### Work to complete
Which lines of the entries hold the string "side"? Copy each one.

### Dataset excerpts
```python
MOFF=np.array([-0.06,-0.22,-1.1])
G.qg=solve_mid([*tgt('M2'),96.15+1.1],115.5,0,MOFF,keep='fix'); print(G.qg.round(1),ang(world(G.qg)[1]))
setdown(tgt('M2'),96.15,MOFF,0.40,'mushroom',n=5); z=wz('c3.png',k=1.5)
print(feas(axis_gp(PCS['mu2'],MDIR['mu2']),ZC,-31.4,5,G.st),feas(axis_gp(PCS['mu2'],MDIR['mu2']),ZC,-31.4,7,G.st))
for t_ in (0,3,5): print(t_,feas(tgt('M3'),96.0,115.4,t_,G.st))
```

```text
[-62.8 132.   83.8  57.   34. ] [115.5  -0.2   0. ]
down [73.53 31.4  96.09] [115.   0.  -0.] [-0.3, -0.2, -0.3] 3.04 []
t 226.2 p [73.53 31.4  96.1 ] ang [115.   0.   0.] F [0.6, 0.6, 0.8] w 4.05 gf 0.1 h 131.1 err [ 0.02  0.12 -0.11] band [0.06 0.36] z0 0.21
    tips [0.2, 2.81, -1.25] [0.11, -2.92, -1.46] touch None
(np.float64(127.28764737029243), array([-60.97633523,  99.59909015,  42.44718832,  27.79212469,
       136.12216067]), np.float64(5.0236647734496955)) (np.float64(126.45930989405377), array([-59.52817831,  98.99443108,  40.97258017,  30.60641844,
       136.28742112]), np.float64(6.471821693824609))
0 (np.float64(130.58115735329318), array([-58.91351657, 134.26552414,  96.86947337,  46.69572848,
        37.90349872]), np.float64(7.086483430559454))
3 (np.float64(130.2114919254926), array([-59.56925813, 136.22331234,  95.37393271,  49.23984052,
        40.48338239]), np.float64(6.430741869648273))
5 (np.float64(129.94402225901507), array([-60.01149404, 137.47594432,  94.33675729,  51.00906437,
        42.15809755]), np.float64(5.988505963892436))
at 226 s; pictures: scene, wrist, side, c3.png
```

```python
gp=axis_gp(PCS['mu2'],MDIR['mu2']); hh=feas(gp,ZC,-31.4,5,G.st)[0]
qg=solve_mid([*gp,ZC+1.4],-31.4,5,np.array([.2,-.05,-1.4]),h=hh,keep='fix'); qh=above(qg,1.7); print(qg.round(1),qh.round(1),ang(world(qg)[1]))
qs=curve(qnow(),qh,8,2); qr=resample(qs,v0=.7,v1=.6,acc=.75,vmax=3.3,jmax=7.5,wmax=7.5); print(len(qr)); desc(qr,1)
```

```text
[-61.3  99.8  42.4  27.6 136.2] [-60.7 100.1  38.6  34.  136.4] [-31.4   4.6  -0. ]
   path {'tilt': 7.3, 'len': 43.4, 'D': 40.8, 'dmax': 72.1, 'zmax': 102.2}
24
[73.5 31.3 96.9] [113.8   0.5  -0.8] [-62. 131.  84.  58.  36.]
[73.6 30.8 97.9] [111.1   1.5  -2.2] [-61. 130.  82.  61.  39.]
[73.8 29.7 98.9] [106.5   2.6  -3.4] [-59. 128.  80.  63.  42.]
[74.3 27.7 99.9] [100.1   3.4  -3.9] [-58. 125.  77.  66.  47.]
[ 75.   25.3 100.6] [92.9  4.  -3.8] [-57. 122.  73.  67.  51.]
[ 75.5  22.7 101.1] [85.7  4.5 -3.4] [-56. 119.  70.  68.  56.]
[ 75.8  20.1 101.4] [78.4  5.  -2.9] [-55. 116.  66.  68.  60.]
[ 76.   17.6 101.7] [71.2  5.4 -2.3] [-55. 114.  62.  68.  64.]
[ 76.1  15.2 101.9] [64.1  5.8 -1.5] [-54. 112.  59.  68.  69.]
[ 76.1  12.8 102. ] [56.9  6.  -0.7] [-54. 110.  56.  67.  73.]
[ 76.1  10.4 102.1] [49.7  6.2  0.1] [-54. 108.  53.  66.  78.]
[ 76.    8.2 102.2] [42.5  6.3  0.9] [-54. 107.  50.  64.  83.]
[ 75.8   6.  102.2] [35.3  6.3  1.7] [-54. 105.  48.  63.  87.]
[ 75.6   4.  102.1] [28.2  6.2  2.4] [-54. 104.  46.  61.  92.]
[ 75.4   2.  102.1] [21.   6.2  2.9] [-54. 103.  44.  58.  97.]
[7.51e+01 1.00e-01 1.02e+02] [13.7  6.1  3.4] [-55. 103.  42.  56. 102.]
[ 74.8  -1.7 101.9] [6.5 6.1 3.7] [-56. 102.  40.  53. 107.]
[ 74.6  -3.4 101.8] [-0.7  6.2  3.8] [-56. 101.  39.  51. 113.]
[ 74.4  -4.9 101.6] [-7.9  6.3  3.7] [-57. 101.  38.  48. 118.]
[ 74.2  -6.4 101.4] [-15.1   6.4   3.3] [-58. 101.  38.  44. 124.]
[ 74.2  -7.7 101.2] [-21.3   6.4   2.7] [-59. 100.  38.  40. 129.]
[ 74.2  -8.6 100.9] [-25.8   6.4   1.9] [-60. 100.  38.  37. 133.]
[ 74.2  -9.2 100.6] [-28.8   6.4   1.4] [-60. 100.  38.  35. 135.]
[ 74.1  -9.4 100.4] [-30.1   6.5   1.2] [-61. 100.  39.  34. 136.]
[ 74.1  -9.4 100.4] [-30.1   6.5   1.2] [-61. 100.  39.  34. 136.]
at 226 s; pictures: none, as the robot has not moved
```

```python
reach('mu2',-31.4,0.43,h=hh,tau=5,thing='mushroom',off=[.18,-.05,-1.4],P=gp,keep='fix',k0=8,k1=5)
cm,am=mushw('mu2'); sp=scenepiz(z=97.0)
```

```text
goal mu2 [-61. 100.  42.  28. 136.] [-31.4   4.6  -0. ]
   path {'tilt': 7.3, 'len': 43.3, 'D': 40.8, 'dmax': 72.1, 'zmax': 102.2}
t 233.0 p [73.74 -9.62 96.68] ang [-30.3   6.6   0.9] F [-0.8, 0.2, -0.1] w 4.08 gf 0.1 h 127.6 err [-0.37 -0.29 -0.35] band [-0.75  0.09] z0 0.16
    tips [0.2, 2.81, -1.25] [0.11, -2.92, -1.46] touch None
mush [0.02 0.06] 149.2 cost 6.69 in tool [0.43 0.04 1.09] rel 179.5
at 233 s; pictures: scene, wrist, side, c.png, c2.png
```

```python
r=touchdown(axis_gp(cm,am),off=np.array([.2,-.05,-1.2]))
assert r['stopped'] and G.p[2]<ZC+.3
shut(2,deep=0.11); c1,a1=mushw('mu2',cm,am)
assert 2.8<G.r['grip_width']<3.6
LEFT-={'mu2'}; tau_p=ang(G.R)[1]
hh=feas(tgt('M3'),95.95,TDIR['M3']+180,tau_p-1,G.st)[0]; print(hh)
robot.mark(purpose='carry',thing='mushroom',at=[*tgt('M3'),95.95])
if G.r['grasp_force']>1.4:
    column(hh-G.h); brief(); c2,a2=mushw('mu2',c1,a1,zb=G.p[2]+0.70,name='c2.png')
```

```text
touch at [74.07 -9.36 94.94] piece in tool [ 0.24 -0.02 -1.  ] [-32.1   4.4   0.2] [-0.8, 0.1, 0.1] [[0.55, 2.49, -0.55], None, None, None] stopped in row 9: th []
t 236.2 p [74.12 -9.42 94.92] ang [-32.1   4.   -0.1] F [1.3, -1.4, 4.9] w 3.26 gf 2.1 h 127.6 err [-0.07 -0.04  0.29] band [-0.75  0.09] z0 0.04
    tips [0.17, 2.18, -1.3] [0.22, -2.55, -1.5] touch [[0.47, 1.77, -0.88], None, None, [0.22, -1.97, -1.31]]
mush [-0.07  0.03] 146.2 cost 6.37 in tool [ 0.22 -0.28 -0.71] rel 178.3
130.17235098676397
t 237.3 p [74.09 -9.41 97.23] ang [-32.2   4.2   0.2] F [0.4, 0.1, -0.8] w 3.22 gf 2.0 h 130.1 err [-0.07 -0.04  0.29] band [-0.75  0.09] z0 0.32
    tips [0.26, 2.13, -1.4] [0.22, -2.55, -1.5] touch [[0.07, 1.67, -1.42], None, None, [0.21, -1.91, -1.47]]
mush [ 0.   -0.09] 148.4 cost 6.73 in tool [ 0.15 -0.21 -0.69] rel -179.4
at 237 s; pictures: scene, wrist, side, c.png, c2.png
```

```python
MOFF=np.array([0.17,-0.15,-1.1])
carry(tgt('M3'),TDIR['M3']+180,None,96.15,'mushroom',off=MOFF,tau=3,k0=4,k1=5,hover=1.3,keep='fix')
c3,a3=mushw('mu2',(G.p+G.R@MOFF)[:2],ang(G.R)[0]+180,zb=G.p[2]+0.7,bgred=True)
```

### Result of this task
at 226 s; pictures: scene, wrist, side, c3.png
at 233 s; pictures: scene, wrist, side, c.png, c2.png
at 237 s; pictures: scene, wrist, side, c.png, c2.png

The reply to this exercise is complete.